En plus de ces 4 ouvrages, Zola consulte, entre autres, la Gazette des Tribunaux où il trouve publiés des récits de grèves dans les comptes-rendus d’audience des procès intentés aux responsables syndicaux.
L’enquête sur le terrain
Une grève importante éclate à Anzin le 19 février 1884 : douze mille mineurs cessent le travail. Elle durera jusqu’au 17 avril. Zola se rend sur place. Il descend dans les galeries et les puits, il visite les habitations des mineurs, observe leurs mœurs. Il s’imprègne de tout ce qu’il voit, emmagasine des sensations et prend de nombreuses notes qu’il consigne dans un dossier intitulé : « Mes notes sur Anzin ».
La démarche créative
Zola ne livre pas les documents qu’il a amassés à l’état brut. Il opère un choix en fonction de son projet romanesque, ne retenant les précisions techniques, les théories économiques, les idées socialistes que dans la mesure où elles peuvent être utilisées dans son roman.
Il adapte les informations recueillies afin de mieux les insérer dans la trame narrative ; on trouve ainsi quelques inexactitudes dans le roman. Par exemple, la Première Internationale, créée effectivement en 1864, ne compte en 1866 que 500 adhérents ; le nihilisme qui se manifeste en Russie dés 1860 n’a pas en France, en 1866, l’importance que lui accorde Zola.
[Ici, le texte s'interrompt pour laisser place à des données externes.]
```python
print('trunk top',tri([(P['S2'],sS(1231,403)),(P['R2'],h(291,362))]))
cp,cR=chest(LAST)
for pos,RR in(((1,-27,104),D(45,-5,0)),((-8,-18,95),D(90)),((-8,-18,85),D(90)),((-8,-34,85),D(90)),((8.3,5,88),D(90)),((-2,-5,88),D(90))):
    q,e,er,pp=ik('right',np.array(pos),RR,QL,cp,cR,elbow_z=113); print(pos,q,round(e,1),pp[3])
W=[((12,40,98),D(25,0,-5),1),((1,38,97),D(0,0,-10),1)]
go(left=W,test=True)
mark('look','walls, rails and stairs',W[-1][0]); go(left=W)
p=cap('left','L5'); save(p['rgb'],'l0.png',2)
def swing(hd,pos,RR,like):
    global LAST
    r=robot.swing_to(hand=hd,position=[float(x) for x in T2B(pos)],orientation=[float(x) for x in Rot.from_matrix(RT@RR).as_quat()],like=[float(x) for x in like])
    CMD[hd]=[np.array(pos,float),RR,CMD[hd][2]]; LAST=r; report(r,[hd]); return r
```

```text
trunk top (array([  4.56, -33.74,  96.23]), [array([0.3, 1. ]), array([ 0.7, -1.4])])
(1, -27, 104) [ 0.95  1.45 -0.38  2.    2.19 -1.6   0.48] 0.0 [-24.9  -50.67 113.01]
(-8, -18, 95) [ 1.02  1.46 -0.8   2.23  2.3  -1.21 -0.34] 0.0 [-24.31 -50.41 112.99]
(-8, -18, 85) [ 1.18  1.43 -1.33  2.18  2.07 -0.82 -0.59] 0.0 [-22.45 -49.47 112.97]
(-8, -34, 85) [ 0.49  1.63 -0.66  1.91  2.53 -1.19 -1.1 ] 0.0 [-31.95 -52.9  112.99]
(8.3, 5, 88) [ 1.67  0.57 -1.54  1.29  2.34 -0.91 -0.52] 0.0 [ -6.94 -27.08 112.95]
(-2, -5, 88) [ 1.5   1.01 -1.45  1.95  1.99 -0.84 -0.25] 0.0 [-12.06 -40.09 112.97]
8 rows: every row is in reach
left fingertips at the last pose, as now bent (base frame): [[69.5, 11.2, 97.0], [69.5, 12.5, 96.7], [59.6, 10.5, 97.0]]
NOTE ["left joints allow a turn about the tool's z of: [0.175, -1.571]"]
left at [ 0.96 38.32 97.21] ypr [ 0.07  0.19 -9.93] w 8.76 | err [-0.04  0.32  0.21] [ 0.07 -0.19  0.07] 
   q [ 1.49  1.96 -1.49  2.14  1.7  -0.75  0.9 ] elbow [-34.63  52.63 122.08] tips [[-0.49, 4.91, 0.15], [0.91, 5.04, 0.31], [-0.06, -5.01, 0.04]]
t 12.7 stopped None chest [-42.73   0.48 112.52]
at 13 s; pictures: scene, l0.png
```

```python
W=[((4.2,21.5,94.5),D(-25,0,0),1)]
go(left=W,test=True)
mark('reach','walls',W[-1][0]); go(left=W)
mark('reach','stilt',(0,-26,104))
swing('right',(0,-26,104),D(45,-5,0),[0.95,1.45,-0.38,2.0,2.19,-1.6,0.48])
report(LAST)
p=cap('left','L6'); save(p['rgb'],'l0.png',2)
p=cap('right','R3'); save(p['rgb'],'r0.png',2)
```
Enfin, il cherche à obtenir un effet dramatique. Il saisit, dans un renseignement, les virtualités romanesques : ainsi, de la géographie, il retient l’existence d’eaux souterraines pour parler « d’immenses nappes d’eau », de « mers insondables », de « vagues profondes et obscures battant les parois de la veine… » ; il suggère une menace diluvienne, l’action d’une force cosmique.
Les documents viennent souvent après coup authentifier une image, une idée ; ils donnent corps à la rêverie, ils alimentent l’imagination créatrice. « Il y a deux choses dans une œuvre telle que je la comprends, écrit Zola dans Le Matin du 7 mars 1885 : il y a les documents et la création. » Zola fait avant tout œuvre de romancier ; sous une apparente objectivité, il impose sa propre vision des choses.